Most of us are now home–or well towards home–after yesterday’s close of the show. You saw the show going up–a process requiring two full days from each dealer, plus the days to build the walls, paper the booths and install electricity. While we do our booths, the various show committees labor to transform a sterile building into a magical space suited to grand parties, interesting lectures, and the sale of fine antiques. Then in three to four hours everything is packed in boxes, loaded on trucks, walls are taken down and the building will once again be empty!
NEW this year at Jacksonville was a Young Collectors Booth in which young committee members worked to create a great setting filled primarily with antiques “borrowed” from the dealers–all to be sold to collectors young and old, mostly priced $50.00 to $400.00. Shows have long struggled to convince young buyers and others with limited resources that they too could begin a collection at their show. Some years ago the younger set in Houston started a Young Collectors Booth at the Theta Show, with every item priced below $400.00 in a show with a vast number of pieces priced above $50,000.00. It has been a huge success both with the dealers making lots of small sales and for the clientele finding very affordable buys of guaranteed high quality! This was the inspiration for Jacksonville’s new event (and I might add suggested to this year’s Jacksonville show chairs by my partner and daughter Elizabeth who at 35 has a keen sense of what excites her age group).
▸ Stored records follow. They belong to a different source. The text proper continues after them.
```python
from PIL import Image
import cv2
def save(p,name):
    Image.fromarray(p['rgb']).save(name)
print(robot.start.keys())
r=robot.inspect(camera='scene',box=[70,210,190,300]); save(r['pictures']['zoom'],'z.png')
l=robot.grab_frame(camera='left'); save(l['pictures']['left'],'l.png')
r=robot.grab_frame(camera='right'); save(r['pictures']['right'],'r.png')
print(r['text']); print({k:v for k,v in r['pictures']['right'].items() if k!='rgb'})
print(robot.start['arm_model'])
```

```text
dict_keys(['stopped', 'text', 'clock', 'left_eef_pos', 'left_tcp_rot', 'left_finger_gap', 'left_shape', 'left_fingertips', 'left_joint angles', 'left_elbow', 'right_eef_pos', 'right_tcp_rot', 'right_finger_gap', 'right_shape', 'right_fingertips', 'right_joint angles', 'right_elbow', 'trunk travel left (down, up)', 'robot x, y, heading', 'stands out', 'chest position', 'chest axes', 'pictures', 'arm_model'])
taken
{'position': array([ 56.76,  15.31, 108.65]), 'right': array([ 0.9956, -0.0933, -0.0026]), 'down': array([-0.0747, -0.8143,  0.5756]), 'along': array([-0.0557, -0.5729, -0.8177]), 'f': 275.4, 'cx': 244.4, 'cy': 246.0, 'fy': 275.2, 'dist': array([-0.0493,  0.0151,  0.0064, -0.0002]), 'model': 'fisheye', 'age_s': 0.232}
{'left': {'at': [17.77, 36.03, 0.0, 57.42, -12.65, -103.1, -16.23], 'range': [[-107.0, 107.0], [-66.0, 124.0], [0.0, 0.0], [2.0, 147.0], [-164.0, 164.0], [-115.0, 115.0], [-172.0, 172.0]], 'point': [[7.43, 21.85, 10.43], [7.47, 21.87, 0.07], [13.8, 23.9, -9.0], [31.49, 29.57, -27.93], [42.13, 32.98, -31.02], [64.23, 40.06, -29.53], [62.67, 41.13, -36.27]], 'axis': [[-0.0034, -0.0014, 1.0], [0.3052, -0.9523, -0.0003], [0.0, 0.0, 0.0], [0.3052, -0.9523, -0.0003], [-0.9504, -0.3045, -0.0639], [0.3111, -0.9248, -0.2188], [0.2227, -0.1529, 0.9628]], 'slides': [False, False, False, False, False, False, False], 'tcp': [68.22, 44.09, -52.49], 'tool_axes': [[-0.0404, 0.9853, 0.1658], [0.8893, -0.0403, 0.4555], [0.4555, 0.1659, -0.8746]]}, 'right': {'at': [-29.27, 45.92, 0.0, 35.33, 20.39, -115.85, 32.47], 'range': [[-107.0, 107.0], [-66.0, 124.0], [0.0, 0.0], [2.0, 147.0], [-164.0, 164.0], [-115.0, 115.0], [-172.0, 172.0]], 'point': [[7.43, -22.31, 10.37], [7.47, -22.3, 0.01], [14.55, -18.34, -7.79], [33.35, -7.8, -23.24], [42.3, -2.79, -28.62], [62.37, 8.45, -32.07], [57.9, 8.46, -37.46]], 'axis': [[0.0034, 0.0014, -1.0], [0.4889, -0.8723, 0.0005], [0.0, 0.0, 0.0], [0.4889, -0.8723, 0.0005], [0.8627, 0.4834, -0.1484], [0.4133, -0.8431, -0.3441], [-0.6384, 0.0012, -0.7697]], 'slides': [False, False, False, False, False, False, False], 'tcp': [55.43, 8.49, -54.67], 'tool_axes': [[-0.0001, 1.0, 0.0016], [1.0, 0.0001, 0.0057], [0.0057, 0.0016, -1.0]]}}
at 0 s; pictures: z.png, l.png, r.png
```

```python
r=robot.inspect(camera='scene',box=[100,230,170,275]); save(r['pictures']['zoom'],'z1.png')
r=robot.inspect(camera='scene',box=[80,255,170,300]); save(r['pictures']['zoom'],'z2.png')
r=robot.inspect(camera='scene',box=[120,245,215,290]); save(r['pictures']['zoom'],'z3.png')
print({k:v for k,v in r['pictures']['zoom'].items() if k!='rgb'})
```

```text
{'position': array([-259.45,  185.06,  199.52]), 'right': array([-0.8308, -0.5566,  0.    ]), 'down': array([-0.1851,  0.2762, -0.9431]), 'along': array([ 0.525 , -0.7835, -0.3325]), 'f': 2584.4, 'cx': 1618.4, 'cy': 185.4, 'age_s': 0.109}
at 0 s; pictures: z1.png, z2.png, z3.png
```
The neat twist added by the Jacksonville crew was to create a theme–a den for men filled with many items ideal for men to collect, their wives to give them–and happily for many moms attending the show to acquire for their kids! Here are two shots of their set-up:
Wing chair is new and borrowed for color and to show blending old and new--it was not for sale.
Modern bookcase for display and the antique table was quite a bit above $400.00!
They worked so hard on the project and sold dozens and dozens of antiques to the joy of the dealers–truly a fun time for all.
One of the most colorful booths in the show is Kinda Ketterling’s wonderful majolica, set in a lavender booth that adds panache to her brilliant antique English, French, American and German majolica. In the Grand Court bathed in bright sunlight, her booth sparkled!
Linda in her booth!
More wonderful antique majolica
While for centuries majolica was tin glazed earthenware (delft and faience mean the same general thing), the majolica seen here, and now avidly collected, is lead glazed, a product of some the greatest and most eccentric ceramicists of the 19th century. Because the body of both the early tin glazed pieces and the later lead glazed is relatively low fired it is not unusual to find many minor chips on the early pieces (generally the preference is to not repair) and minor rim repairs on 19th century examples as the chips are so much more disturbing visually. Such repairs are considered normal for the product.
Lisa and Steve Sherwood's booth
Look carefully and you will notice in the Sherwood’s booth tables and cabinets of 18th and 19th century blue and white porcelains and delft, as they are leading suppliers of the rage among collectors and designers for blue and white (a classic historic design change, as blue and white seems to burst forth and fade in cycles about every 10 years). Their stock is primarily Chinese porcelain and Dutch faience.
One of the leading dealers in fine antique rugs in America is Dana Kelly of Lexington, Kentucky. He is not actually using a prayer rug on the right side of his booth–just checking some inventory cards before sending a quantity of carpets on approval!
Frequently dealers let clients try items in their homes, even over night at shows, or take major pieces to show to clients in their homes. No one does that more often than the carpet dealers where issues of size and color are both equally important! I cannot count the times Elizabeth and/or I have spent hours in clients’ homes all over America trying pieces, rearranging rooms to accommodate new pieces, planning for future additions to complete a setting for a client–all part of the service dealers provide their clients.
And after a successful show that saw a resurgence of buying and attendance, I am about to curl up in bed, read a novel, and fall asleep!